IT Trend Model: BUY as of 9/6/2019
LT Trend Model: BUY as of 2/26/2019
SPY Daily Chart: It appeared we may be forming a rising trend channel versus the bearish rising wedge, but when I did the "click and drag" on the rising bottoms trendline, it didn't match up. For now I'm keeping the original wedge. The PMO is decelerating and we have what could be a reverse island formation. These are typically short-term chart patterns that suggest a closure of the original gap. However, we've see those gaps pose as support. The OBV set a higher high today so the decrease in volume isn't damaging those technicals.
Climactic Market Indicators: New Highs are pulling back which is not bullish for the market.
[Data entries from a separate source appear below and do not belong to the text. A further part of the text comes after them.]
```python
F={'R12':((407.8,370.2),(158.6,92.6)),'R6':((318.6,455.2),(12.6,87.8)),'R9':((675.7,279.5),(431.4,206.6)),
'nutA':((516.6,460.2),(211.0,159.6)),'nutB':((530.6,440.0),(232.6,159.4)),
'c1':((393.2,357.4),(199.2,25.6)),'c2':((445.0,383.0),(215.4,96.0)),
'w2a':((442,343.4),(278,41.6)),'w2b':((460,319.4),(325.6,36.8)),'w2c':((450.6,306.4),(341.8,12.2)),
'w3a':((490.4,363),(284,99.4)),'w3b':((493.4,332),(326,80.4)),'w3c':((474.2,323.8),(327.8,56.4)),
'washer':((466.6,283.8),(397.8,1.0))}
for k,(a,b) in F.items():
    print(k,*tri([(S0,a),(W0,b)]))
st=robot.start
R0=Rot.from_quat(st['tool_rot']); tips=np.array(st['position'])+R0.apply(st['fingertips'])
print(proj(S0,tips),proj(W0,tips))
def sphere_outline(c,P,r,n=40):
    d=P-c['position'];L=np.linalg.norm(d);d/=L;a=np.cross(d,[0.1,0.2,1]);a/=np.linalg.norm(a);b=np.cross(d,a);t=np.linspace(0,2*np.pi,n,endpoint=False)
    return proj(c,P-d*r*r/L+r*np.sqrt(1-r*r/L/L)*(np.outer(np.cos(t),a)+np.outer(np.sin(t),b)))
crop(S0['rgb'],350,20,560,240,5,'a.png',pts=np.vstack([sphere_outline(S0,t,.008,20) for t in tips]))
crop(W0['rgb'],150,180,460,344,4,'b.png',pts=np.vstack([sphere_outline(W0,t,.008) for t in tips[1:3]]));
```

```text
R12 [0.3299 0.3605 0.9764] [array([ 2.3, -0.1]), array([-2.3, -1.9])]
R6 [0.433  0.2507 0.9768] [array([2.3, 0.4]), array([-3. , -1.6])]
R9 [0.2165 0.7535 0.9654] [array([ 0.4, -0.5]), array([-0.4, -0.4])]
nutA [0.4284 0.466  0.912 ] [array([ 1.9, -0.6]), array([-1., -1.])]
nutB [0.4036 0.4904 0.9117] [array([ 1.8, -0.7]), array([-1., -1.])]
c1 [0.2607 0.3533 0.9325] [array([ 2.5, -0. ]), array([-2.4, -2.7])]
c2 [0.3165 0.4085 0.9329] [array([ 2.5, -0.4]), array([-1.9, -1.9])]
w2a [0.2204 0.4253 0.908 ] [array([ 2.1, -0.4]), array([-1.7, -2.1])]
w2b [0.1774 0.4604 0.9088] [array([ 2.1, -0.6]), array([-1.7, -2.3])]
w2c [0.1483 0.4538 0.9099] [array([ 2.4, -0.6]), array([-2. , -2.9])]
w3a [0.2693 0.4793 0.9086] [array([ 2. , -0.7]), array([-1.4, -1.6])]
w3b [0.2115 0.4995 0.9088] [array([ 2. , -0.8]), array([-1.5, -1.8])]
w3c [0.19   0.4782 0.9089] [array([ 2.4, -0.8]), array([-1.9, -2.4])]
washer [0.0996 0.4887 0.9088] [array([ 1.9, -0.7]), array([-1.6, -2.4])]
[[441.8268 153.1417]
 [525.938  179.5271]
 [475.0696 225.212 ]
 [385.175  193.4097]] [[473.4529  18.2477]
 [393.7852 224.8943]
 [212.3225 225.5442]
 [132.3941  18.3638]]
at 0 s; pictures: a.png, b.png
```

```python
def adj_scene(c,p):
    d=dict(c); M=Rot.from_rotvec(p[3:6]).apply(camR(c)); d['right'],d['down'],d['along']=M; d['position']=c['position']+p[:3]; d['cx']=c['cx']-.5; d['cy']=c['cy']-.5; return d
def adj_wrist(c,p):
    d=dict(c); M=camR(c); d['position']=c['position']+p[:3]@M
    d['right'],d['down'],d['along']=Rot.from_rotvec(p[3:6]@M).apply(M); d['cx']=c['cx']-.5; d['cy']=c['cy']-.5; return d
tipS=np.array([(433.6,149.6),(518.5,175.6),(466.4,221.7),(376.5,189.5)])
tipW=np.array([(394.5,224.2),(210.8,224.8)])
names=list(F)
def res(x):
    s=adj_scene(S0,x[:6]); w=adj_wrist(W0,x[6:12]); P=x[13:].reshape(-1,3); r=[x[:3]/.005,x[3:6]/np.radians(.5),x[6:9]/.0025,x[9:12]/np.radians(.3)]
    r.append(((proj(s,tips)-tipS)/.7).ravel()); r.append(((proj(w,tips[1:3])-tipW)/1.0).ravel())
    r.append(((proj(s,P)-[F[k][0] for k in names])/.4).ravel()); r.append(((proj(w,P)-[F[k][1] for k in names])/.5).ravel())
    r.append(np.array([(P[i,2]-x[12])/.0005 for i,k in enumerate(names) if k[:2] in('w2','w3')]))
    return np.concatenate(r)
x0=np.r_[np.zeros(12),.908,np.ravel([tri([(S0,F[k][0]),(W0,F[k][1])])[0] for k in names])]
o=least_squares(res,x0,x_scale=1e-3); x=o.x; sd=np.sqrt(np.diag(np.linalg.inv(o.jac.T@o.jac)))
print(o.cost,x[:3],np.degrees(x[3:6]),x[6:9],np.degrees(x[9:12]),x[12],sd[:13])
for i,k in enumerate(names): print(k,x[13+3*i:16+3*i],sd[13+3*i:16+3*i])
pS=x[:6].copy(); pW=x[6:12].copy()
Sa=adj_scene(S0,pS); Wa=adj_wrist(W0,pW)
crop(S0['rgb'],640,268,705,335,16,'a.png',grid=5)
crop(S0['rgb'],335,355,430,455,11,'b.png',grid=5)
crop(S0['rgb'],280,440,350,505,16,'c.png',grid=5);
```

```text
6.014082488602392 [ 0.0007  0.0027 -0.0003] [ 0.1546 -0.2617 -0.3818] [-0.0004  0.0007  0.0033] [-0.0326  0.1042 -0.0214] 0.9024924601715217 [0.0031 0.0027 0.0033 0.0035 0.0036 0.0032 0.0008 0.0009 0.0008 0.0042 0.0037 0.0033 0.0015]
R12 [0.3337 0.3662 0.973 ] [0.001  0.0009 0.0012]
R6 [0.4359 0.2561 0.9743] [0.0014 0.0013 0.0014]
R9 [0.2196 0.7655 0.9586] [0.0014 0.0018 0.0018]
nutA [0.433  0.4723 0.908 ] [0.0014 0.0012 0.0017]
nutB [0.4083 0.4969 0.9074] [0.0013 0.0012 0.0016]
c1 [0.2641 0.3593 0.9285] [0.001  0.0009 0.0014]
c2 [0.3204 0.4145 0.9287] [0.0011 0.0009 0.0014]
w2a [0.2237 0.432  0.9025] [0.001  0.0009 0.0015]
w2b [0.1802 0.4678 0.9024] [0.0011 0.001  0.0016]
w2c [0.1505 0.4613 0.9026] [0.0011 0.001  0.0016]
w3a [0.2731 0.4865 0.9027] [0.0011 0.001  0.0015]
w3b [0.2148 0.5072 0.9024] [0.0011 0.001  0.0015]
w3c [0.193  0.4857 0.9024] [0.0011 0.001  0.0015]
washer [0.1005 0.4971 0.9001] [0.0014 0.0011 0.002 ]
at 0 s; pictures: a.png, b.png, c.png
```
The other readings aren't telling us anything. The VIX is in the middle of a squeeze in the Bollinger Bands. It won't be useful until we see those bands expand, which unfortunately comes with wild moves on the inverted VIX. Readings are so low on the VIX, I would expect the volatility in the Band to move expand downward. Higher VIX readings mean scared money that generally sits on the sidelines or is moved to the sidelines. Either way, not positive for the market.
Short-Term Market Indicators: They are declining and except for the STO-B, are in a negative divergence with price tops.
Intermediate-Term Market Indicators: The continued divergence between the ITBM and ITVM is very unusual. I've been trying to look back and see when they completely traveled for any length of time in opposite directions. The closest I came was in the divergence before the 2018 correction. I'm saying we will see a drop of that proportion, but it certainly puts a negative spin on this chart.
The Golden Cross and Silver Cross Indexes are rising and bullish. They are overbought.
CONCLUSION: The trend of the market is up and the condition is overbought. I'm not liking the negative divergences that are becoming more clear. I would say the market is vulnerable given those divergences and how overbought it is.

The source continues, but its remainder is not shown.